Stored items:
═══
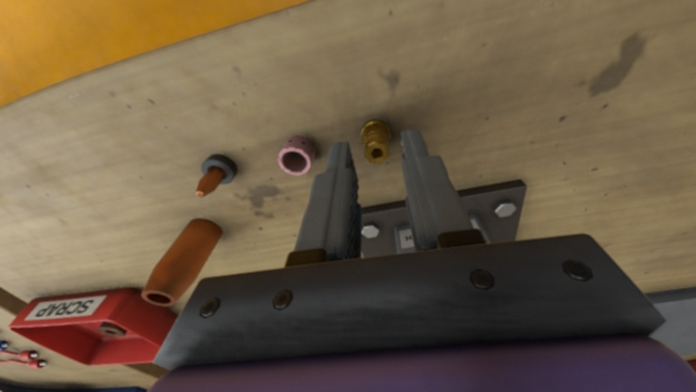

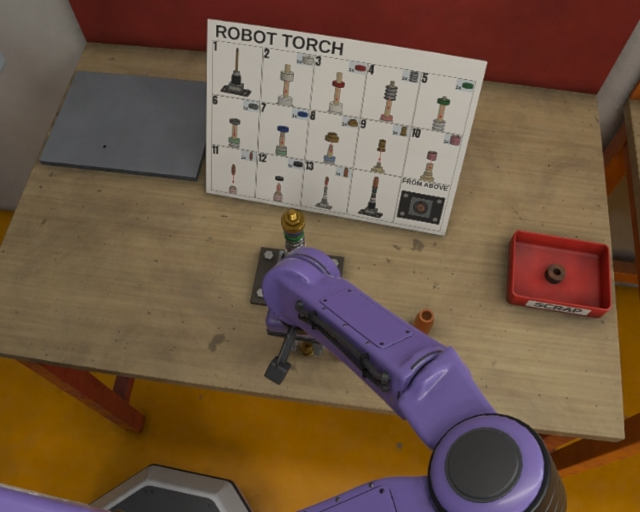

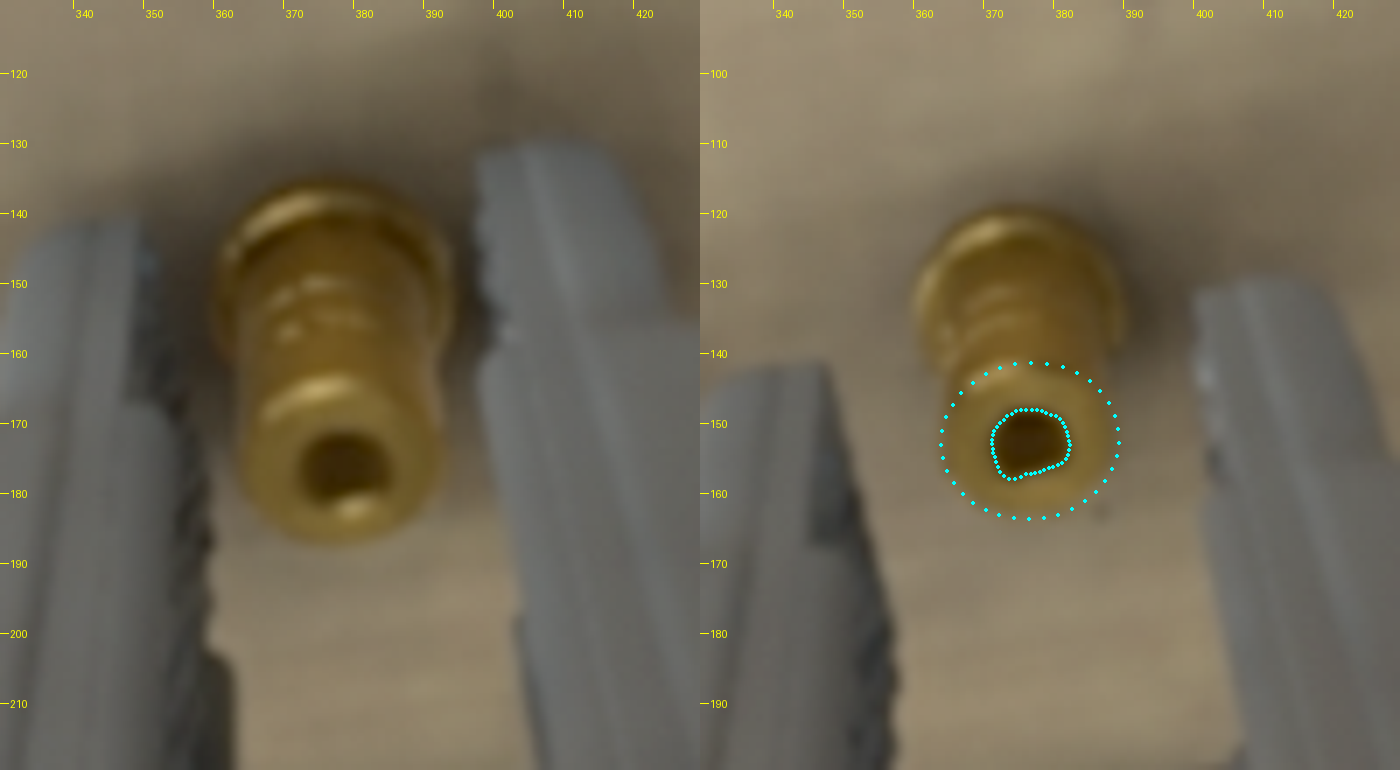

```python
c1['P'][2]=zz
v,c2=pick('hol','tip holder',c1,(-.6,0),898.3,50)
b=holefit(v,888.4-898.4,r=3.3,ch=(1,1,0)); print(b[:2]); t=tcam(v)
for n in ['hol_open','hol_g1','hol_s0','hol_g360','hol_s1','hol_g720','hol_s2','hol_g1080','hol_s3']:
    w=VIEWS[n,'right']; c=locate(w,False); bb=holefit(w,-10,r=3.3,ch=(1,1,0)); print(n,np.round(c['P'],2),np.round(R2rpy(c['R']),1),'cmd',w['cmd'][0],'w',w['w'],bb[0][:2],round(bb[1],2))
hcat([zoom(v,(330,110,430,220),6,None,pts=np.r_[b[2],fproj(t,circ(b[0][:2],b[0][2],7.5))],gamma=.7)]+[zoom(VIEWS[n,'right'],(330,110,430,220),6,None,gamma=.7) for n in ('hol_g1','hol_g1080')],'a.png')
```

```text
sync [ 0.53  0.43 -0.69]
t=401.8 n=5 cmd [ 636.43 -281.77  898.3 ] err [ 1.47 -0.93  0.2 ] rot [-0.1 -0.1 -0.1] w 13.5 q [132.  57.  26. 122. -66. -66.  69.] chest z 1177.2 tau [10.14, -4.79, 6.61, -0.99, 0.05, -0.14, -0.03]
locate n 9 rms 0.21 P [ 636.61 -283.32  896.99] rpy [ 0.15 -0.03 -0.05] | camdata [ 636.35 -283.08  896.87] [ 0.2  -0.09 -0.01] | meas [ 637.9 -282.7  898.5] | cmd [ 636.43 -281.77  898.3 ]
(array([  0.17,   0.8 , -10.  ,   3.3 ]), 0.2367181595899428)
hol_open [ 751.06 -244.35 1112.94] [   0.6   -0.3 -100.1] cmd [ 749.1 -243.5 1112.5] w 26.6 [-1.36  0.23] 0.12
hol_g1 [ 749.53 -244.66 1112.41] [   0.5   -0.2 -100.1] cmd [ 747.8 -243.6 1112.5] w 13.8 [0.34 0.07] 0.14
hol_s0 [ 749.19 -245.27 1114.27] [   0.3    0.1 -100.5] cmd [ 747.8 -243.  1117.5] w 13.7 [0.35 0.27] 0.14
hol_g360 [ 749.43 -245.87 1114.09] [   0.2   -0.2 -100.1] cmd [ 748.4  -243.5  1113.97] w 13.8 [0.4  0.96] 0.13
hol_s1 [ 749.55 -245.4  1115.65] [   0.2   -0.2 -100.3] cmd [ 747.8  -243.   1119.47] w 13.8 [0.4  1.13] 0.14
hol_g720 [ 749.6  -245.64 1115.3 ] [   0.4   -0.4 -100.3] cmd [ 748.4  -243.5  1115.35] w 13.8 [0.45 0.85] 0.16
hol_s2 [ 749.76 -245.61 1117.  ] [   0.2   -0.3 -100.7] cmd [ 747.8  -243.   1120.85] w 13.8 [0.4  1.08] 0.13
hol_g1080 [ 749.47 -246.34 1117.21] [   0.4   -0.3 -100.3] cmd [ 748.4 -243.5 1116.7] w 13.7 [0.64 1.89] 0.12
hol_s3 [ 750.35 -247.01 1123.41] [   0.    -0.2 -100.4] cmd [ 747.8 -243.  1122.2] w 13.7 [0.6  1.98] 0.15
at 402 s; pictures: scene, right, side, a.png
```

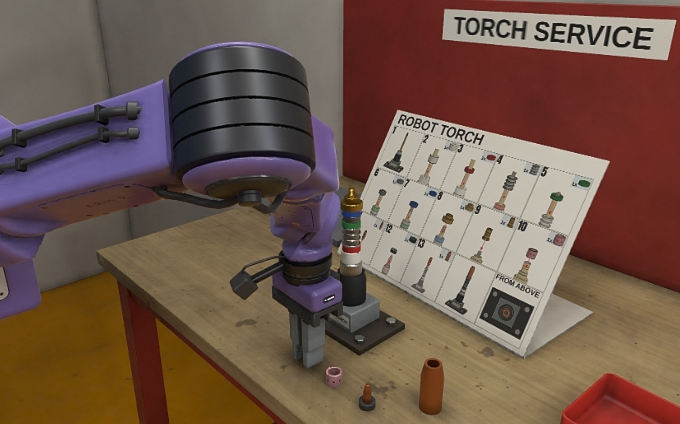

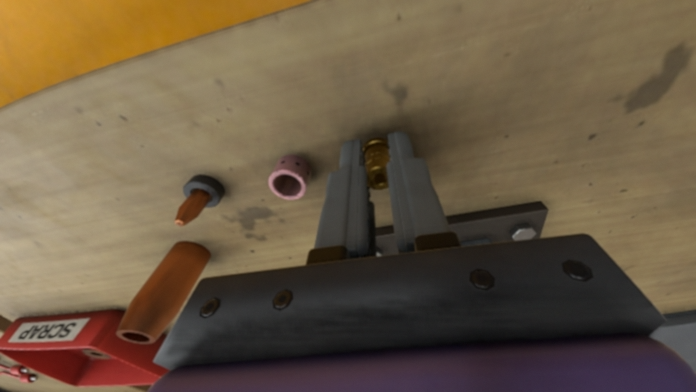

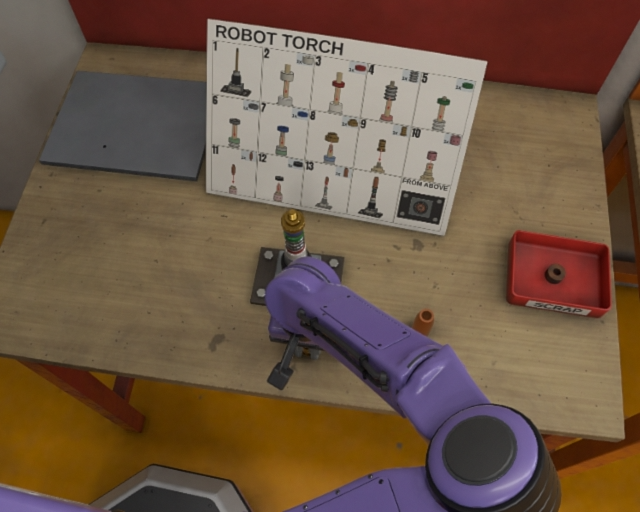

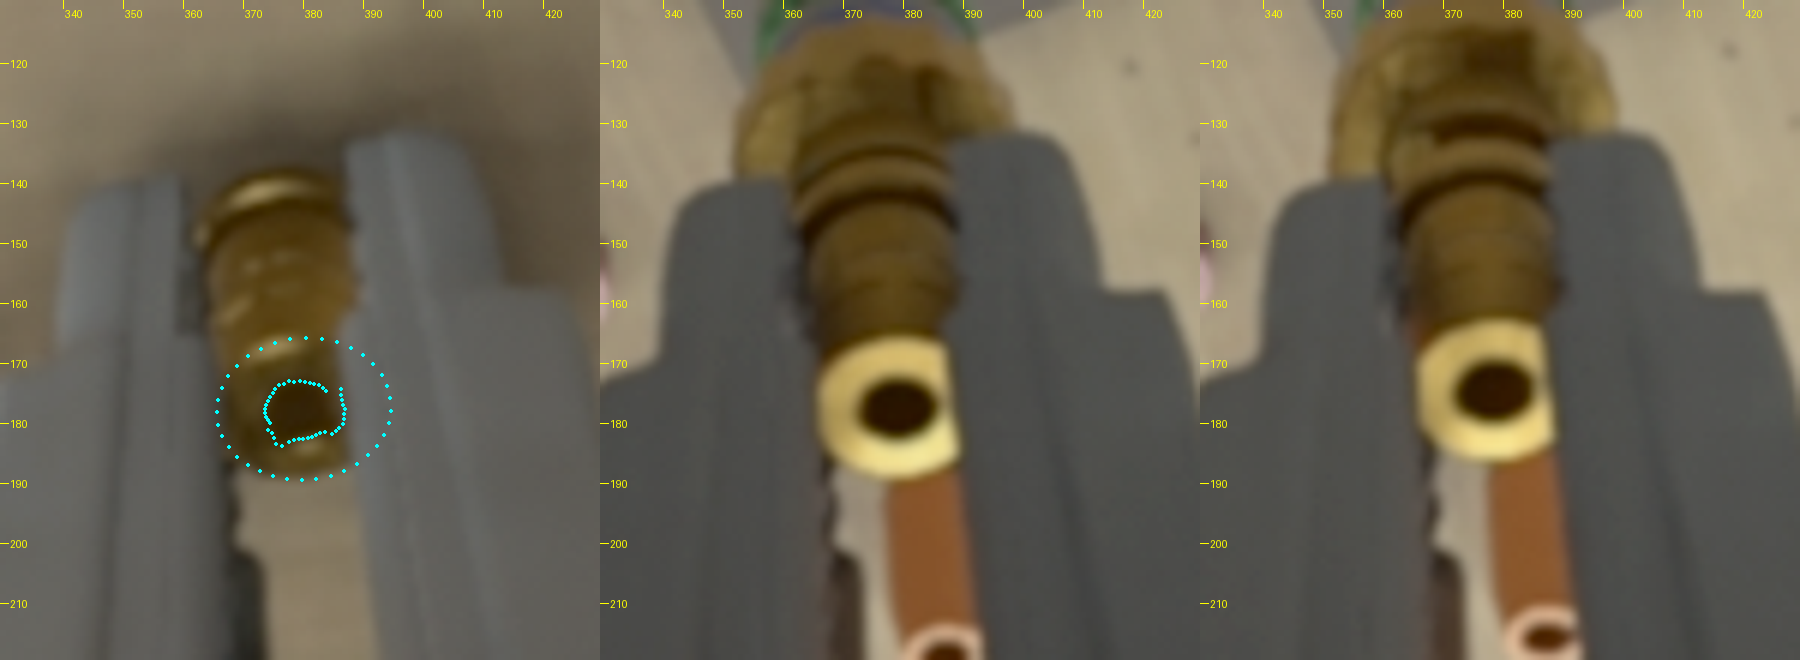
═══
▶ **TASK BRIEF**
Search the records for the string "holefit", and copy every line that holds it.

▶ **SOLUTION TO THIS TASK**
b=holefit(v,888.4-898.4,r=3.3,ch=(1,1,0)); print(b[:2]); t=tcam(v)
    w=VIEWS[n,'right']; c=locate(w,False); bb=holefit(w,-10,r=3.3,ch=(1,1,0)); print(n,np.round(c['P'],2),np.round(R2rpy(c['R']),1),'cmd',w['cmd'][0],'w',w['w'],bb[0][:2],round(bb[1],2))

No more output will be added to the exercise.